Dans ce cadre strict, la compagnie minière de la Montagne d’or, qui est titulaire d’une concession, a découvert un gisement d’or de taille mondiale dans une zone autorisée par le schéma départemental d’orientation minière. Avant de se lancer dans l’exploitation, l’opérateur a réalisé de nombreuses études environnementales, notamment au titre de la législation sur les installations classées pour la protection de l’environnement.
Vous n’ignorez pas, sans doute, que les élus locaux soutiennent le projet, tout en faisant preuve de beaucoup de vigilance, afin de s’assurer de la réalité des retombées sociales et économiques sur le territoire. Ce projet doit en effet entraîner la création de 800 emplois directs et 2 500 à 3 000 emplois indirects. L’entreprise a d’ailleurs pour objectif d’employer 95 % de travailleurs locaux. C’est considérable, surtout lorsque l’on rapporte ces créations d’emplois au taux de chômage trop élevé que connaît la Guyane. L’entreprise est d’ores et déjà en train de construire une filière de formation.

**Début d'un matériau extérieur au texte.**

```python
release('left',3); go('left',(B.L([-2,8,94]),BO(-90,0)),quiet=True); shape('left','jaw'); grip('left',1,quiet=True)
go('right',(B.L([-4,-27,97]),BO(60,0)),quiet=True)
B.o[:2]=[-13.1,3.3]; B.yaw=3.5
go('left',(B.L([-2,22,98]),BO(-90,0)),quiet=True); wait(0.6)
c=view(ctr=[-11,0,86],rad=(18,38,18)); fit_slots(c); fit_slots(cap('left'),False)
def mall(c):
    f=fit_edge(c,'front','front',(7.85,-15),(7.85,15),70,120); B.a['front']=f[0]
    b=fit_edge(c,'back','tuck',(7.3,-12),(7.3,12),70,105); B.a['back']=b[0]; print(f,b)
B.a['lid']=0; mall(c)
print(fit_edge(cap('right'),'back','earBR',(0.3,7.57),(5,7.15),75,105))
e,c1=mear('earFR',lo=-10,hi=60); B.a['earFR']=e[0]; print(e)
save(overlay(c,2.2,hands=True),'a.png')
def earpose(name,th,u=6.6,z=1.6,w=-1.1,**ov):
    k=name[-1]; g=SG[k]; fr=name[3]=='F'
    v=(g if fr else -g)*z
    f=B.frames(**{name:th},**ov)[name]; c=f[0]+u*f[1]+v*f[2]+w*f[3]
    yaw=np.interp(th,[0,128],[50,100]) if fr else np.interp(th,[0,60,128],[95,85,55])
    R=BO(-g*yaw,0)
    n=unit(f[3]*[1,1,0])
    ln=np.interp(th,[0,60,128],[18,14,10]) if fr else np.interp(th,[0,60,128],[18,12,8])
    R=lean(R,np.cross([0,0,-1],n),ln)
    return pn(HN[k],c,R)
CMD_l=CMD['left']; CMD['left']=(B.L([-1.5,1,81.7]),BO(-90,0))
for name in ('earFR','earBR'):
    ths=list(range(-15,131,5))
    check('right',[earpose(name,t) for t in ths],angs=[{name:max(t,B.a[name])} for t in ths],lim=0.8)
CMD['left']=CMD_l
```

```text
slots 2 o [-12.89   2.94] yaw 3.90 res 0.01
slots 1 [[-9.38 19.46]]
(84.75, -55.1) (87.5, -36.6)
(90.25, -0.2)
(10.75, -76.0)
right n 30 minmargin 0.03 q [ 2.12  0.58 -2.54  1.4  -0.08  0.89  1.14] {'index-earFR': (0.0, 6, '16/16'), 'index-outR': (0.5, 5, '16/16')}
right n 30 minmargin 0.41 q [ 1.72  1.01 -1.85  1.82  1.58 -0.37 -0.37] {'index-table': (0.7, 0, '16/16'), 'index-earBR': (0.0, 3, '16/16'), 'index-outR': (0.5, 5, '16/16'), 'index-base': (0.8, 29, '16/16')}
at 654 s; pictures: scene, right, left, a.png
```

Il va sans dire que les services de l’État veillent, eux aussi, à la qualité des dossiers et sont attentifs aux mesures proposées pour réduire et compenser les impacts environnementaux.
Madame la sénatrice, vous êtes élue du Nord, d’une région minière ; pour avoir été moi-même élu d’un bassin ferrifère en Lorraine, je connais les conséquences environnementales postindustrielles de l’exploitation minière. Croyez à l’attention vigilante du Gouvernement sur ces questions ! (Applaudissements sur les travées du groupe socialiste et républicain et du RDSE.)